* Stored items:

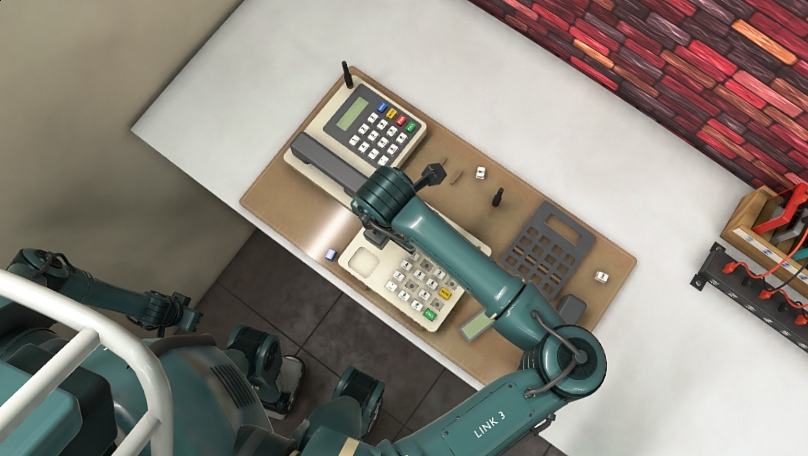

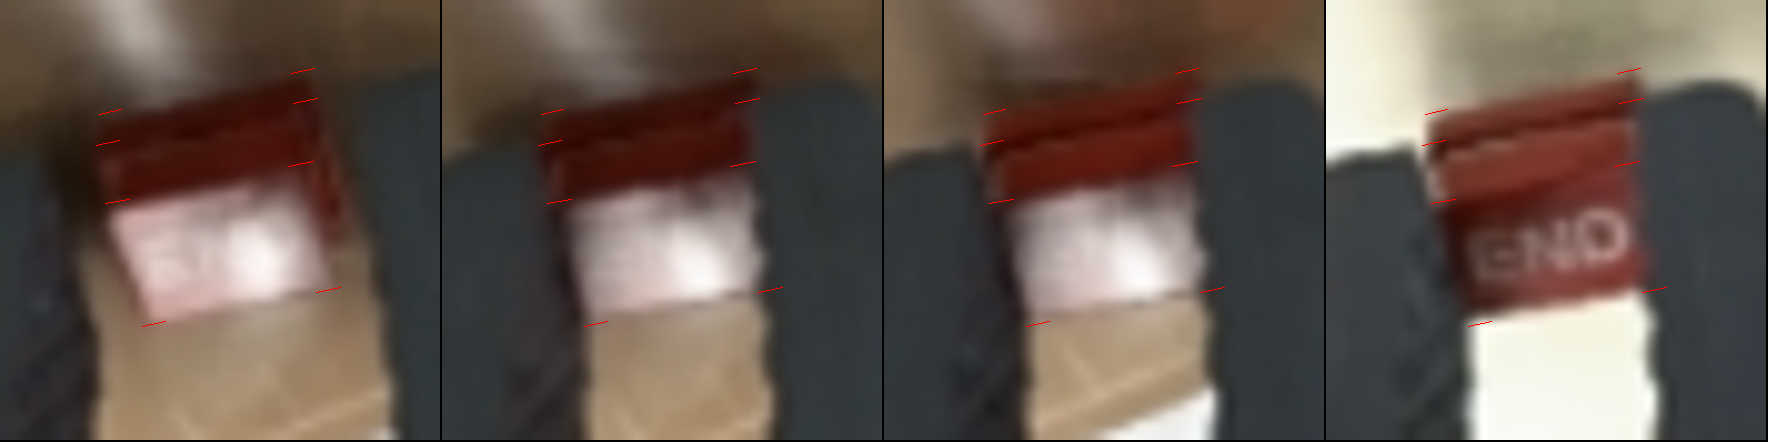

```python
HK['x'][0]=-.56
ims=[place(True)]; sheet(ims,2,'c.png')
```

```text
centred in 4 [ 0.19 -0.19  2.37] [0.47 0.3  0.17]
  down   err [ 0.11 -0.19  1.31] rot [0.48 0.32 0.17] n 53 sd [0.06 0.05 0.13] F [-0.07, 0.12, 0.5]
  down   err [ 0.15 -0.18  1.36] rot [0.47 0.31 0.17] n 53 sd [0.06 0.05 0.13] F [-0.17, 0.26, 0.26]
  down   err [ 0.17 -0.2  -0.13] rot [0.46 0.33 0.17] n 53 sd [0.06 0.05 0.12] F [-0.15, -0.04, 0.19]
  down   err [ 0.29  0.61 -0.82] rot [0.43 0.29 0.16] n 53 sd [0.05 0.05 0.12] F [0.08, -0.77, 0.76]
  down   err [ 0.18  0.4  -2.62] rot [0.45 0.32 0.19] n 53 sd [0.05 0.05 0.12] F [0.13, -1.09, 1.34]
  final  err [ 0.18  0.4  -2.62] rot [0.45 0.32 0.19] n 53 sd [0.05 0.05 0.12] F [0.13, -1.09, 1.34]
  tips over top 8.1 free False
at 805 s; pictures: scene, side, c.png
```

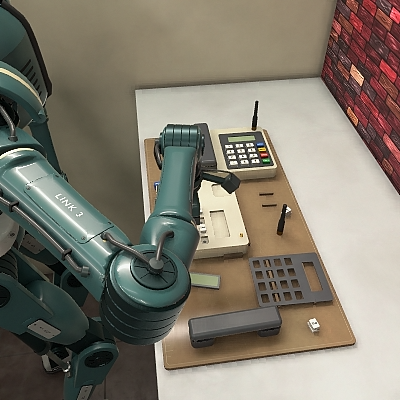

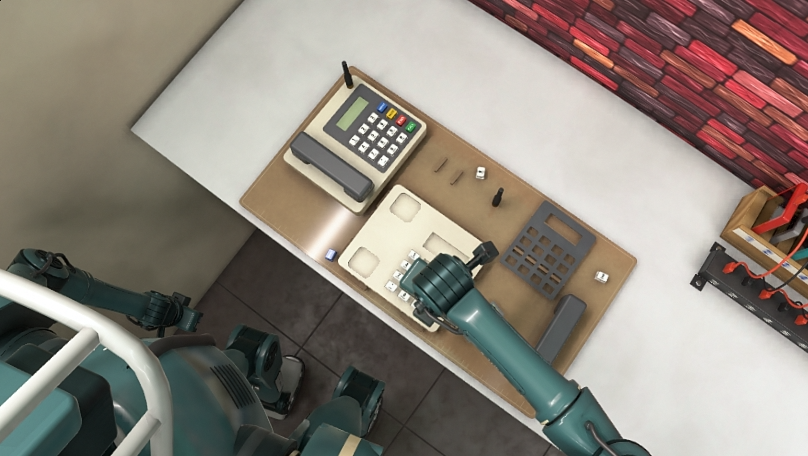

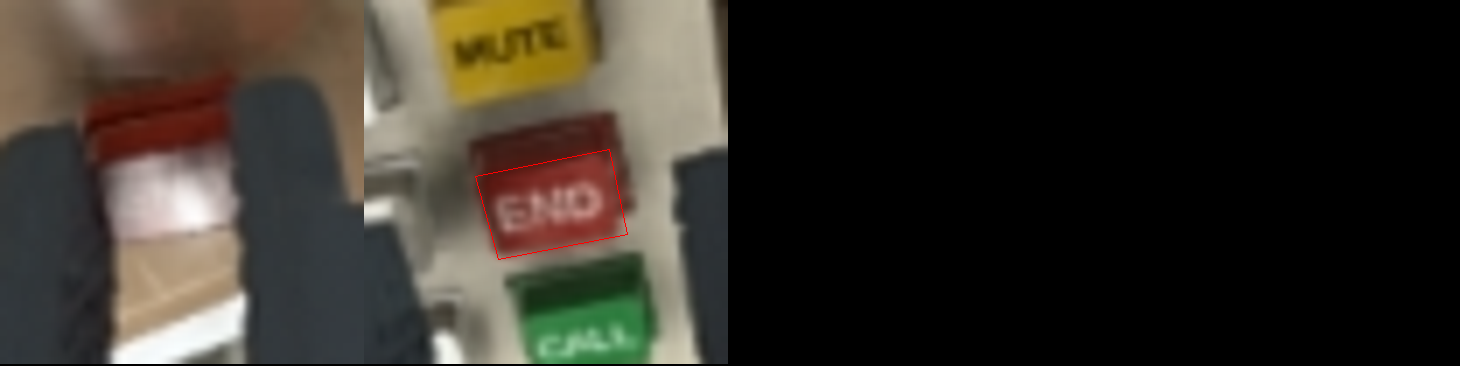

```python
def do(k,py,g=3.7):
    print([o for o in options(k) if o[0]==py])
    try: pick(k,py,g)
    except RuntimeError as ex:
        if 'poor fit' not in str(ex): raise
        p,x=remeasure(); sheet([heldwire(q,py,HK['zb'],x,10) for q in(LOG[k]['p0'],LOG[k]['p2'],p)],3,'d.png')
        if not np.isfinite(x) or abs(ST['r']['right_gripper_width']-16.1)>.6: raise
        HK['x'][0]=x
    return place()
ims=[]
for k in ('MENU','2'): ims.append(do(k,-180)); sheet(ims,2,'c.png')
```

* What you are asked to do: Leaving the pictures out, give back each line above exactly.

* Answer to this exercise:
```python
HK['x'][0]=-.56
ims=[place(True)]; sheet(ims,2,'c.png')
```

```text
centred in 4 [ 0.19 -0.19  2.37] [0.47 0.3  0.17]
  down   err [ 0.11 -0.19  1.31] rot [0.48 0.32 0.17] n 53 sd [0.06 0.05 0.13] F [-0.07, 0.12, 0.5]
  down   err [ 0.15 -0.18  1.36] rot [0.47 0.31 0.17] n 53 sd [0.06 0.05 0.13] F [-0.17, 0.26, 0.26]
  down   err [ 0.17 -0.2  -0.13] rot [0.46 0.33 0.17] n 53 sd [0.06 0.05 0.12] F [-0.15, -0.04, 0.19]
  down   err [ 0.29  0.61 -0.82] rot [0.43 0.29 0.16] n 53 sd [0.05 0.05 0.12] F [0.08, -0.77, 0.76]
  down   err [ 0.18  0.4  -2.62] rot [0.45 0.32 0.19] n 53 sd [0.05 0.05 0.12] F [0.13, -1.09, 1.34]
  final  err [ 0.18  0.4  -2.62] rot [0.45 0.32 0.19] n 53 sd [0.05 0.05 0.12] F [0.13, -1.09, 1.34]
  tips over top 8.1 free False
at 805 s; pictures: scene, side, c.png
```




```python
def do(k,py,g=3.7):
    print([o for o in options(k) if o[0]==py])
    try: pick(k,py,g)
    except RuntimeError as ex:
        if 'poor fit' not in str(ex): raise
        p,x=remeasure(); sheet([heldwire(q,py,HK['zb'],x,10) for q in(LOG[k]['p0'],LOG[k]['p2'],p)],3,'d.png')
        if not np.isfinite(x) or abs(ST['r']['right_gripper_width']-16.1)>.6: raise
        HK['x'][0]=x
    return place()
ims=[]
for k in ('MENU','2'): ims.append(do(k,-180)); sheet(ims,2,'c.png')
```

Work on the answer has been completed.